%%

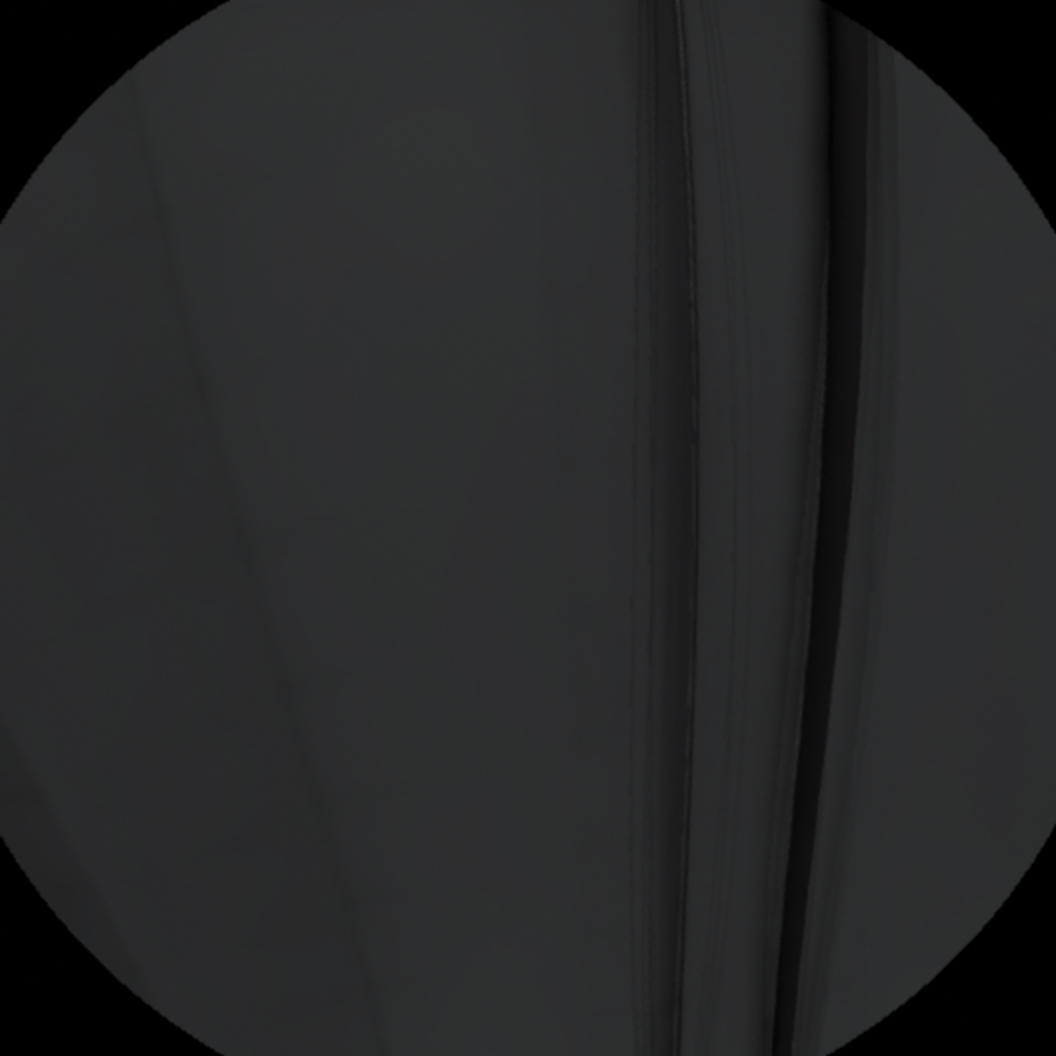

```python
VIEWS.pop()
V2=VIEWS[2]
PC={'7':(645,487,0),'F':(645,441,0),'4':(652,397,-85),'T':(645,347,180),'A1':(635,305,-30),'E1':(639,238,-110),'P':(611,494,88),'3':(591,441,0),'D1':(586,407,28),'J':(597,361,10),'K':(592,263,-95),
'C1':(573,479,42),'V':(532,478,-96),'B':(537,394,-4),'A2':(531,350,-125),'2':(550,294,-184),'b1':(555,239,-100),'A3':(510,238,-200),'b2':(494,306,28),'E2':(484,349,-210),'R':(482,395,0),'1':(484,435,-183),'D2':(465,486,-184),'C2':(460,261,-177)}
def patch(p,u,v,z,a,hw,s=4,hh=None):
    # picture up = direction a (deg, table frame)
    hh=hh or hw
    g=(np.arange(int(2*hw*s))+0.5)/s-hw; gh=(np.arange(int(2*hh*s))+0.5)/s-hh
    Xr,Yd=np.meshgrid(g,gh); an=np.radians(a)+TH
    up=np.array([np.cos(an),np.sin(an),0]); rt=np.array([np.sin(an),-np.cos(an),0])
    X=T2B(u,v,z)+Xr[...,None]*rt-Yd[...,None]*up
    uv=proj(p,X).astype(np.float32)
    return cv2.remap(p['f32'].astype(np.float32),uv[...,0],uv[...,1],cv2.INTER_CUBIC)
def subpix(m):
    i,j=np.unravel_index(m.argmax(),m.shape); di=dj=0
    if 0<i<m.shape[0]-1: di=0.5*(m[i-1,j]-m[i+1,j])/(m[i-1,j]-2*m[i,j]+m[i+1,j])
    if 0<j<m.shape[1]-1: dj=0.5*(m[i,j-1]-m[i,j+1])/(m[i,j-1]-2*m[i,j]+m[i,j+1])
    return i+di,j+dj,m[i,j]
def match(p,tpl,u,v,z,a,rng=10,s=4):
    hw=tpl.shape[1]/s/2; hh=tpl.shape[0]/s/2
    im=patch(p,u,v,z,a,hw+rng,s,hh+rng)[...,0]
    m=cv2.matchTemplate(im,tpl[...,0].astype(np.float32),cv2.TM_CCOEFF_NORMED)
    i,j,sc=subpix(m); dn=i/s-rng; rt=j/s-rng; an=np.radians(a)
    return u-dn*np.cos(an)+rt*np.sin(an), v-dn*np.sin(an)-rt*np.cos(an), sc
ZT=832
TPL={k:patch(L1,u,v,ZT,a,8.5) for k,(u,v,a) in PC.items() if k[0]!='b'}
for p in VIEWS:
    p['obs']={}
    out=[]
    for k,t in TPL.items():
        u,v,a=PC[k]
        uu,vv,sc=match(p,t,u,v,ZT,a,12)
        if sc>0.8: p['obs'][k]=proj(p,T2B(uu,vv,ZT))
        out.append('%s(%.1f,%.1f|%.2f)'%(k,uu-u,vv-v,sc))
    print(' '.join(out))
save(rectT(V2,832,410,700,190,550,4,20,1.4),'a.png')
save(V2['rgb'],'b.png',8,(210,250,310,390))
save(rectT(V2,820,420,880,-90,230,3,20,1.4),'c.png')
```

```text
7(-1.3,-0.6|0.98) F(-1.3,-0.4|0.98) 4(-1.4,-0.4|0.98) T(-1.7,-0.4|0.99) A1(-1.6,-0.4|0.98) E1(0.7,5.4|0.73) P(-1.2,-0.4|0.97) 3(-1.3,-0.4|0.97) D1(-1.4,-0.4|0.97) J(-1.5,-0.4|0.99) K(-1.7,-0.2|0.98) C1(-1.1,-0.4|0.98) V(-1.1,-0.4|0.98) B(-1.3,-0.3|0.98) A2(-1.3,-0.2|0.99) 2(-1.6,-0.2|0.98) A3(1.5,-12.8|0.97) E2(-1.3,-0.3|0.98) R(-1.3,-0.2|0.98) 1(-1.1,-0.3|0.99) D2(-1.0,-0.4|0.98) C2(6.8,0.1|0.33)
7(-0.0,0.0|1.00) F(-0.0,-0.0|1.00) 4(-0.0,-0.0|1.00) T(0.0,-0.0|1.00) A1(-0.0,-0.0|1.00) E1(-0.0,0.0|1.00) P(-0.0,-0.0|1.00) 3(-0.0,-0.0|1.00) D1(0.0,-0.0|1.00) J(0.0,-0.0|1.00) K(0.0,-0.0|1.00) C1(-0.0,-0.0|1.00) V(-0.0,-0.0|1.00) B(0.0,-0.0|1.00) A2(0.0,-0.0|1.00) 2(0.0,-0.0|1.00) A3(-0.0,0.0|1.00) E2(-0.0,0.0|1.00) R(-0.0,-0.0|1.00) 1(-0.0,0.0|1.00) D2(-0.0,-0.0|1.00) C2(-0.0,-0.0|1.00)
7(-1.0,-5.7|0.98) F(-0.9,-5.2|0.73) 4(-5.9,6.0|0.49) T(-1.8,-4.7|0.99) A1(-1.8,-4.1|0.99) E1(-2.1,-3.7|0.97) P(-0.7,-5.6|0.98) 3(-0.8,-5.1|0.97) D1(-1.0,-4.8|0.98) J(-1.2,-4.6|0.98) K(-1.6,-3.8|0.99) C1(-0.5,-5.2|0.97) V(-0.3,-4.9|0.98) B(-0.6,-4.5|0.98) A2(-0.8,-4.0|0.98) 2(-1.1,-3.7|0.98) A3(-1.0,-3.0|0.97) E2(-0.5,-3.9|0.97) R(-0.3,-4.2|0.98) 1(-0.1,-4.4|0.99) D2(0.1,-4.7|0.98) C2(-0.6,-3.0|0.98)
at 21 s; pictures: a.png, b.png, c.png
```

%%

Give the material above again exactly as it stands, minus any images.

```python
VIEWS.pop()
V2=VIEWS[2]
PC={'7':(645,487,0),'F':(645,441,0),'4':(652,397,-85),'T':(645,347,180),'A1':(635,305,-30),'E1':(639,238,-110),'P':(611,494,88),'3':(591,441,0),'D1':(586,407,28),'J':(597,361,10),'K':(592,263,-95),
'C1':(573,479,42),'V':(532,478,-96),'B':(537,394,-4),'A2':(531,350,-125),'2':(550,294,-184),'b1':(555,239,-100),'A3':(510,238,-200),'b2':(494,306,28),'E2':(484,349,-210),'R':(482,395,0),'1':(484,435,-183),'D2':(465,486,-184),'C2':(460,261,-177)}
def patch(p,u,v,z,a,hw,s=4,hh=None):
    # picture up = direction a (deg, table frame)
    hh=hh or hw
    g=(np.arange(int(2*hw*s))+0.5)/s-hw; gh=(np.arange(int(2*hh*s))+0.5)/s-hh
    Xr,Yd=np.meshgrid(g,gh); an=np.radians(a)+TH
    up=np.array([np.cos(an),np.sin(an),0]); rt=np.array([np.sin(an),-np.cos(an),0])
    X=T2B(u,v,z)+Xr[...,None]*rt-Yd[...,None]*up
    uv=proj(p,X).astype(np.float32)
    return cv2.remap(p['f32'].astype(np.float32),uv[...,0],uv[...,1],cv2.INTER_CUBIC)
def subpix(m):
    i,j=np.unravel_index(m.argmax(),m.shape); di=dj=0
    if 0<i<m.shape[0]-1: di=0.5*(m[i-1,j]-m[i+1,j])/(m[i-1,j]-2*m[i,j]+m[i+1,j])
    if 0<j<m.shape[1]-1: dj=0.5*(m[i,j-1]-m[i,j+1])/(m[i,j-1]-2*m[i,j]+m[i,j+1])
    return i+di,j+dj,m[i,j]
def match(p,tpl,u,v,z,a,rng=10,s=4):
    hw=tpl.shape[1]/s/2; hh=tpl.shape[0]/s/2
    im=patch(p,u,v,z,a,hw+rng,s,hh+rng)[...,0]
    m=cv2.matchTemplate(im,tpl[...,0].astype(np.float32),cv2.TM_CCOEFF_NORMED)
    i,j,sc=subpix(m); dn=i/s-rng; rt=j/s-rng; an=np.radians(a)
    return u-dn*np.cos(an)+rt*np.sin(an), v-dn*np.sin(an)-rt*np.cos(an), sc
ZT=832
TPL={k:patch(L1,u,v,ZT,a,8.5) for k,(u,v,a) in PC.items() if k[0]!='b'}
for p in VIEWS:
    p['obs']={}
    out=[]
    for k,t in TPL.items():
        u,v,a=PC[k]
        uu,vv,sc=match(p,t,u,v,ZT,a,12)
        if sc>0.8: p['obs'][k]=proj(p,T2B(uu,vv,ZT))
        out.append('%s(%.1f,%.1f|%.2f)'%(k,uu-u,vv-v,sc))
    print(' '.join(out))
save(rectT(V2,832,410,700,190,550,4,20,1.4),'a.png')
save(V2['rgb'],'b.png',8,(210,250,310,390))
save(rectT(V2,820,420,880,-90,230,3,20,1.4),'c.png')
```

```text
7(-1.3,-0.6|0.98) F(-1.3,-0.4|0.98) 4(-1.4,-0.4|0.98) T(-1.7,-0.4|0.99) A1(-1.6,-0.4|0.98) E1(0.7,5.4|0.73) P(-1.2,-0.4|0.97) 3(-1.3,-0.4|0.97) D1(-1.4,-0.4|0.97) J(-1.5,-0.4|0.99) K(-1.7,-0.2|0.98) C1(-1.1,-0.4|0.98) V(-1.1,-0.4|0.98) B(-1.3,-0.3|0.98) A2(-1.3,-0.2|0.99) 2(-1.6,-0.2|0.98) A3(1.5,-12.8|0.97) E2(-1.3,-0.3|0.98) R(-1.3,-0.2|0.98) 1(-1.1,-0.3|0.99) D2(-1.0,-0.4|0.98) C2(6.8,0.1|0.33)
7(-0.0,0.0|1.00) F(-0.0,-0.0|1.00) 4(-0.0,-0.0|1.00) T(0.0,-0.0|1.00) A1(-0.0,-0.0|1.00) E1(-0.0,0.0|1.00) P(-0.0,-0.0|1.00) 3(-0.0,-0.0|1.00) D1(0.0,-0.0|1.00) J(0.0,-0.0|1.00) K(0.0,-0.0|1.00) C1(-0.0,-0.0|1.00) V(-0.0,-0.0|1.00) B(0.0,-0.0|1.00) A2(0.0,-0.0|1.00) 2(0.0,-0.0|1.00) A3(-0.0,0.0|1.00) E2(-0.0,0.0|1.00) R(-0.0,-0.0|1.00) 1(-0.0,0.0|1.00) D2(-0.0,-0.0|1.00) C2(-0.0,-0.0|1.00)
7(-1.0,-5.7|0.98) F(-0.9,-5.2|0.73) 4(-5.9,6.0|0.49) T(-1.8,-4.7|0.99) A1(-1.8,-4.1|0.99) E1(-2.1,-3.7|0.97) P(-0.7,-5.6|0.98) 3(-0.8,-5.1|0.97) D1(-1.0,-4.8|0.98) J(-1.2,-4.6|0.98) K(-1.6,-3.8|0.99) C1(-0.5,-5.2|0.97) V(-0.3,-4.9|0.98) B(-0.6,-4.5|0.98) A2(-0.8,-4.0|0.98) 2(-1.1,-3.7|0.98) A3(-1.0,-3.0|0.97) E2(-0.5,-3.9|0.97) R(-0.3,-4.2|0.98) 1(-0.1,-4.4|0.99) D2(0.1,-4.7|0.98) C2(-0.6,-3.0|0.98)
at 21 s; pictures: a.png, b.png, c.png
```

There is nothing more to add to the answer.